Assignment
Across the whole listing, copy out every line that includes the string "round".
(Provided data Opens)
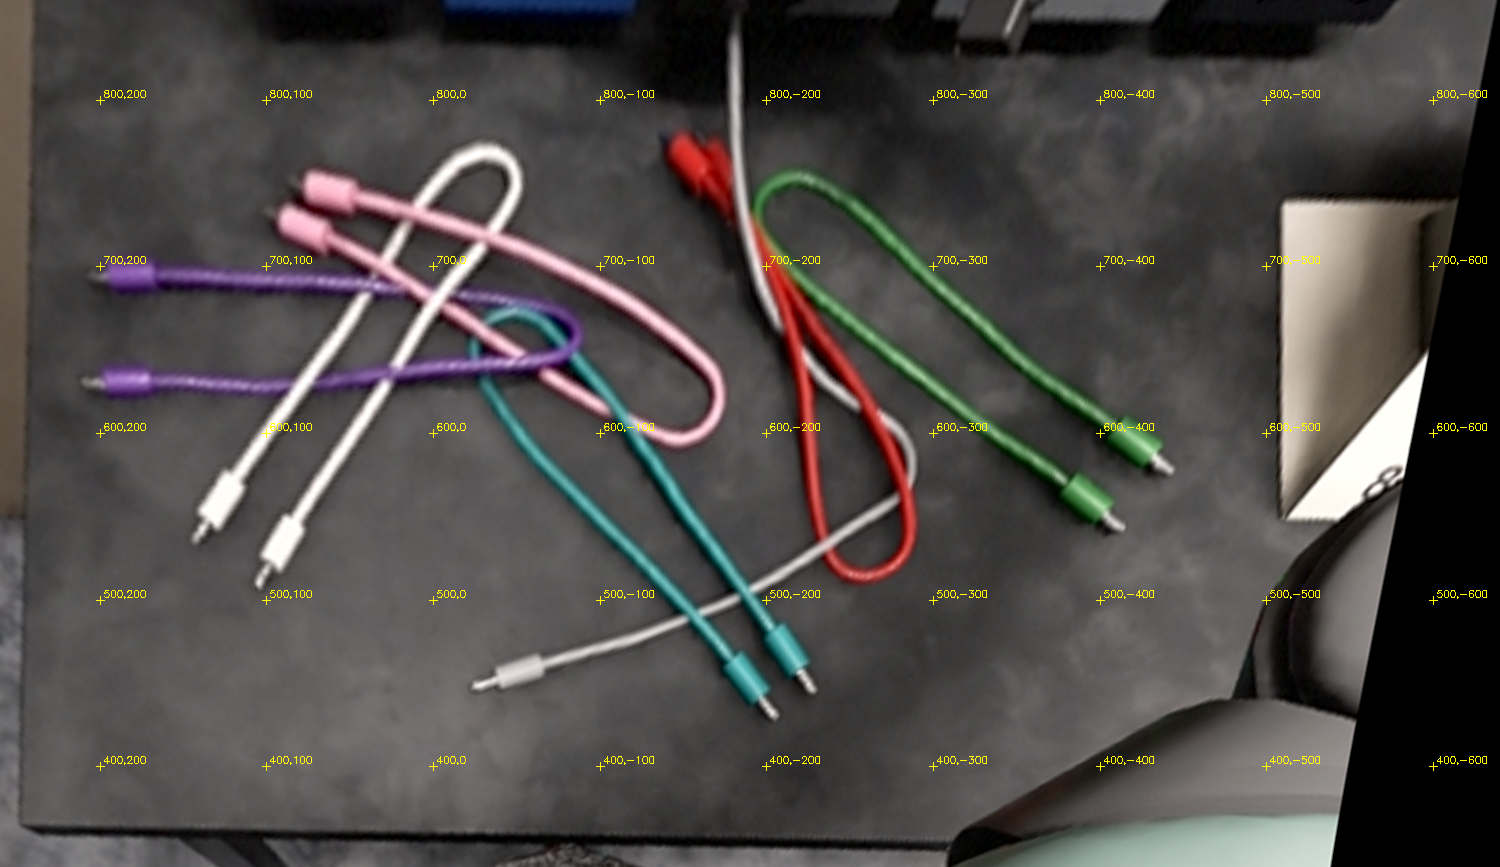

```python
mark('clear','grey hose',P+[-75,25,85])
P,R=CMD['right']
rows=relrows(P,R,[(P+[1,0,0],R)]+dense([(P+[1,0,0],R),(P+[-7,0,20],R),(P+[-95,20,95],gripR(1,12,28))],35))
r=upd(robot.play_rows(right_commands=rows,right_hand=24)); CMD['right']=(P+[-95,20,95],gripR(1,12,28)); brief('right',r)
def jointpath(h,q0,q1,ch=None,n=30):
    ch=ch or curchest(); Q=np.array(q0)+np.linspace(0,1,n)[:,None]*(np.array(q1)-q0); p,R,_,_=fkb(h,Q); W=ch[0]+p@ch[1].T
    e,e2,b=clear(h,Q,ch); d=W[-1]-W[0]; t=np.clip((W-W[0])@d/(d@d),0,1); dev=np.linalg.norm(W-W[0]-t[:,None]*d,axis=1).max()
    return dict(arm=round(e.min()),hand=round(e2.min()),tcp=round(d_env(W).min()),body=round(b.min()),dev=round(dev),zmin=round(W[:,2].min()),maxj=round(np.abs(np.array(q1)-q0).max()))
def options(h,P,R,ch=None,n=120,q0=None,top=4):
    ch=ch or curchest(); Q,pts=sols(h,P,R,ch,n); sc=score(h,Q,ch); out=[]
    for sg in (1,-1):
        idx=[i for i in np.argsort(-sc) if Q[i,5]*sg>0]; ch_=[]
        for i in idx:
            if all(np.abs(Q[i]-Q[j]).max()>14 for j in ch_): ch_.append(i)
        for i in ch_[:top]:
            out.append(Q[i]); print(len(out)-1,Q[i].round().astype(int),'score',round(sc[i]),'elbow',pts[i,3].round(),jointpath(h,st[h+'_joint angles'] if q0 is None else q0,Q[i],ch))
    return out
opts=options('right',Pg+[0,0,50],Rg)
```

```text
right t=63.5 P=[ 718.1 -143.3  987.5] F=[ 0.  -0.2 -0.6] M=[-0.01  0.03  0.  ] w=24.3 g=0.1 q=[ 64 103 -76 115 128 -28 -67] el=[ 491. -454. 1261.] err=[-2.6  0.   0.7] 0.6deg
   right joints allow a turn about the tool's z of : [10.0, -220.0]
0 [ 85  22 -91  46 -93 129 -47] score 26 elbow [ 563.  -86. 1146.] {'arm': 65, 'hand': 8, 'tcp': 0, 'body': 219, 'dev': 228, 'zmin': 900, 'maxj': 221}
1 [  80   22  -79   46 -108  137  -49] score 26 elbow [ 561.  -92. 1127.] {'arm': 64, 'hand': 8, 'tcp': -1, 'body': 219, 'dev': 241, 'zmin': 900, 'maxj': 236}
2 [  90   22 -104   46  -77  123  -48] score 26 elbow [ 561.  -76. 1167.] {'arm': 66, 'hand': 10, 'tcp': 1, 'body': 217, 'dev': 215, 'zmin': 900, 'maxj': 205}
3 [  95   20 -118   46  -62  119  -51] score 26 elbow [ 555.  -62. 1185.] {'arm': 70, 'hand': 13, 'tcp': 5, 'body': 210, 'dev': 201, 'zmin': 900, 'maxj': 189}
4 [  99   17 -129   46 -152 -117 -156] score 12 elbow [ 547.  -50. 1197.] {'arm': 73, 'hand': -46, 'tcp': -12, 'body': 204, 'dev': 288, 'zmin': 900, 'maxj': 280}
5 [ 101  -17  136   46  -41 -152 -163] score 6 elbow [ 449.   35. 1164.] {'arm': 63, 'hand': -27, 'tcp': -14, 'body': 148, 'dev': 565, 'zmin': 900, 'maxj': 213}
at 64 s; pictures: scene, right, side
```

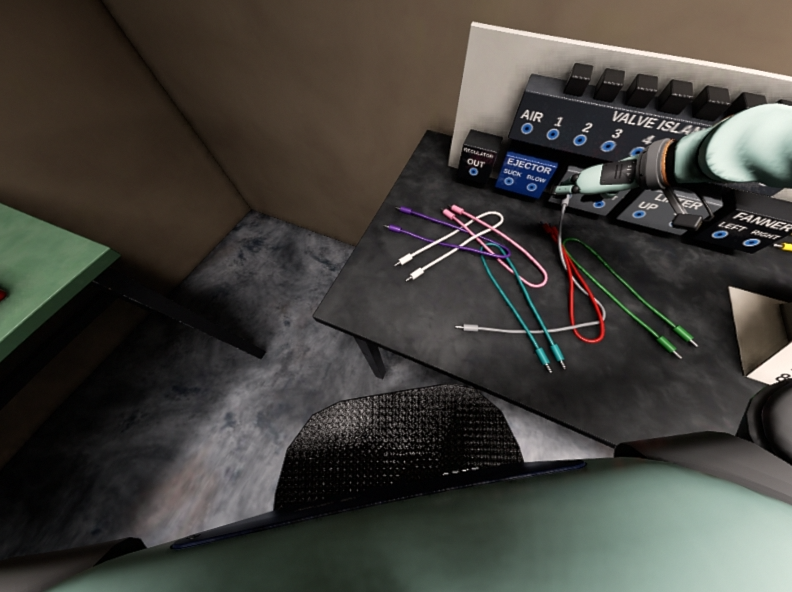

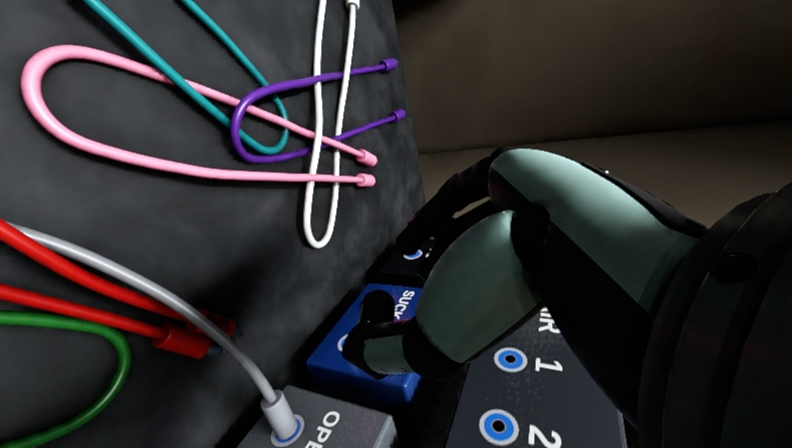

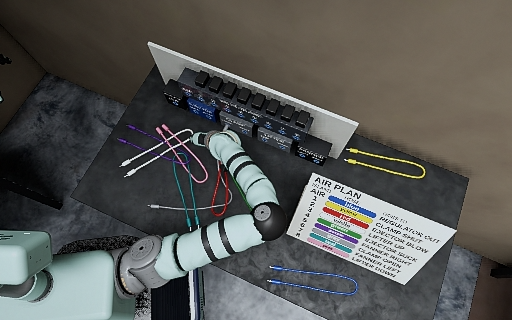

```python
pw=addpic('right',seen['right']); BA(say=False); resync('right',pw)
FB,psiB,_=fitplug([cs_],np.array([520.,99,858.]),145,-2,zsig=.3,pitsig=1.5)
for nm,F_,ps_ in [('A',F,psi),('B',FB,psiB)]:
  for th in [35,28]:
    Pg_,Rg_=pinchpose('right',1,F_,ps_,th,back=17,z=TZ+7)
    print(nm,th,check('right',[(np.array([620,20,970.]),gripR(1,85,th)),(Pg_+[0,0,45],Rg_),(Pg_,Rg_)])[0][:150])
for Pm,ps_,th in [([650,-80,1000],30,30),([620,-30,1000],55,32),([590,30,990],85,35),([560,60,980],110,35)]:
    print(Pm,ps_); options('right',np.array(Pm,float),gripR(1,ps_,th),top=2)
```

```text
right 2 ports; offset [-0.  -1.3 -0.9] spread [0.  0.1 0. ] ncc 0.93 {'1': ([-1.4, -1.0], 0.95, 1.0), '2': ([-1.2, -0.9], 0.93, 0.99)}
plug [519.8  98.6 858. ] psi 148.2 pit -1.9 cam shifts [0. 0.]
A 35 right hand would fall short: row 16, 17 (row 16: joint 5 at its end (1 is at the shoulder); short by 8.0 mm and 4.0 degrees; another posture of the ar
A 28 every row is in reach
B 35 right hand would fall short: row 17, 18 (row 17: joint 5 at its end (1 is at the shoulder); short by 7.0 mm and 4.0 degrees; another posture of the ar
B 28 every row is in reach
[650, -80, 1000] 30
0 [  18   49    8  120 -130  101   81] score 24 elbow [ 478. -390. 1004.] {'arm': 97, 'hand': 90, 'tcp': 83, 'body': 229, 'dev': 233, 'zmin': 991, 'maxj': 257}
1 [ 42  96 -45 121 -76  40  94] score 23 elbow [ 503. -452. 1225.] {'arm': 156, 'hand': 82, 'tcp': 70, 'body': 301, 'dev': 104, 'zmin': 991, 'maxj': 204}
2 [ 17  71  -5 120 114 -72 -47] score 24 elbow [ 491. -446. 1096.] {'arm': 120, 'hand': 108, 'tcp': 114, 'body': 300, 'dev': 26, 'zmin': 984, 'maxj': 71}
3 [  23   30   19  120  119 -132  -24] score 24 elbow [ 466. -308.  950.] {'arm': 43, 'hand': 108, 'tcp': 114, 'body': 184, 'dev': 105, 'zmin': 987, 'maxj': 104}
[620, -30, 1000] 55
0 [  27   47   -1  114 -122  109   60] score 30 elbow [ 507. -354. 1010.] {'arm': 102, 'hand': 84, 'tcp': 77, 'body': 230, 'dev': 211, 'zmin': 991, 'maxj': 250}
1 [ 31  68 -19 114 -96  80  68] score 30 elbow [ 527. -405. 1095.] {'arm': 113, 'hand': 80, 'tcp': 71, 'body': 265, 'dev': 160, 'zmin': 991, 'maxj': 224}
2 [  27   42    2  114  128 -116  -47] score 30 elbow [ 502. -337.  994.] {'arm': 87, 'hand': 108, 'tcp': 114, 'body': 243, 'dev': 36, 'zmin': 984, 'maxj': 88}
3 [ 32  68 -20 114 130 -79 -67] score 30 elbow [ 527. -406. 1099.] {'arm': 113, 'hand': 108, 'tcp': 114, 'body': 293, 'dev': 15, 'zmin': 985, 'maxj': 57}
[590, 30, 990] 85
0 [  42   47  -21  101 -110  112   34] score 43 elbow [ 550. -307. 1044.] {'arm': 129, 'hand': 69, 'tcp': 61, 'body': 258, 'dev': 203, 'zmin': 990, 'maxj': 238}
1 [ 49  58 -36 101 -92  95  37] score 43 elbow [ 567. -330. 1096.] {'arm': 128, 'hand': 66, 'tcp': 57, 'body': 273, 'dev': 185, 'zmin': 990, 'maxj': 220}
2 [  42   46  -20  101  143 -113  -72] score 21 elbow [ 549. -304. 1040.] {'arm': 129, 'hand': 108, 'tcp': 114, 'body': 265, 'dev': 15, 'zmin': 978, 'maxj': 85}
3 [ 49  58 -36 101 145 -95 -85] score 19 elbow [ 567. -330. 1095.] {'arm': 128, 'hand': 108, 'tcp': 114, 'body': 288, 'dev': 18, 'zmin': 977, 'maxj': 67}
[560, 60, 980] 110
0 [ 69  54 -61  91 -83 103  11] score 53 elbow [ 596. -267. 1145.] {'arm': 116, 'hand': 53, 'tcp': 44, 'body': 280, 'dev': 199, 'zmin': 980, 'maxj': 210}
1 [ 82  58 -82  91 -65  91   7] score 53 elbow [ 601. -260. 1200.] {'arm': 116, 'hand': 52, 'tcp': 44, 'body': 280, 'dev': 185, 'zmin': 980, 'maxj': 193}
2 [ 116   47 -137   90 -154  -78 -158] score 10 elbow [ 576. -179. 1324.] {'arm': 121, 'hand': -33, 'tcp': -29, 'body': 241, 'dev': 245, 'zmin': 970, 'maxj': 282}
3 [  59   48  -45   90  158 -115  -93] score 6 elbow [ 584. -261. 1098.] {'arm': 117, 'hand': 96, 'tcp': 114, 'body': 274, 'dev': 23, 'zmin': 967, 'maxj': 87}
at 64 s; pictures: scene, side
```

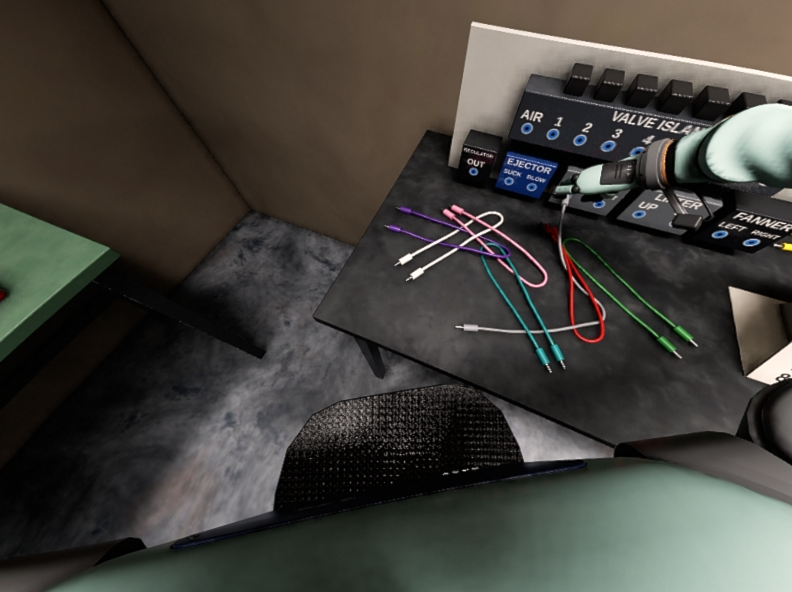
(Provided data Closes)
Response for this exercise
    return dict(arm=round(e.min()),hand=round(e2.min()),tcp=round(d_env(W).min()),body=round(b.min()),dev=round(dev),zmin=round(W[:,2].min()),maxj=round(np.abs(np.array(q1)-q0).max()))
            out.append(Q[i]); print(len(out)-1,Q[i].round().astype(int),'score',round(sc[i]),'elbow',pts[i,3].round(),jointpath(h,st[h+'_joint angles'] if q0 is None else q0,Q[i],ch))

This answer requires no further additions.